2011 Investment Climate Statement - Madagascar
Overview of Foreign Investment Climate
According to a World Bank survey, Madagascar is among the 50 most difficult countries in the world in which to conduct business. Political turmoil, weaknesses in the judicial system and the banking sector (high interest rates and unavailability of credit), the high cost and low quality of electric power, high tax rates, a complex business environment, corruption, a lack of transparency in decision-making, and the high costs of ground and air transport make investing in Madagascar a challenge. While the government officially welcomes foreign investment, a 2009 military coup d’état established a de facto regime that remained in power at the end of 2010, and the continued political instability had a negative impact on foreign investment in the country. In the final weeks of 2010, the de facto regime targeted foreign investments in the oil and mining sectors for potential expropriation, but by year’s end, no formal documentation or action had occurred.

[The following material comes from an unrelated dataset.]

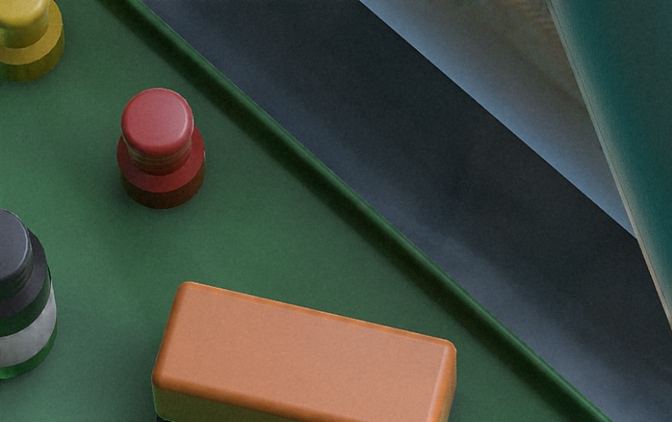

In 2010, only one foreign company (WISCO-a Chinese firm) invested in the mining sector, and after the 2009 termination of AGOA, the once thirty company strong textile industry only had five firms still exporting apparel to the U.S. Economic prospects in 2011 highlight two mining projects, the QMM mineral sands operation (Rio Tinto) with an annual export estimate of 750,000 tons of ilmenite and the Ambatovy Project (Sherritt International Corporation, Sumitomo Corporation, and Korea Resources Corporation), which begins nickel and cobalt extraction this year.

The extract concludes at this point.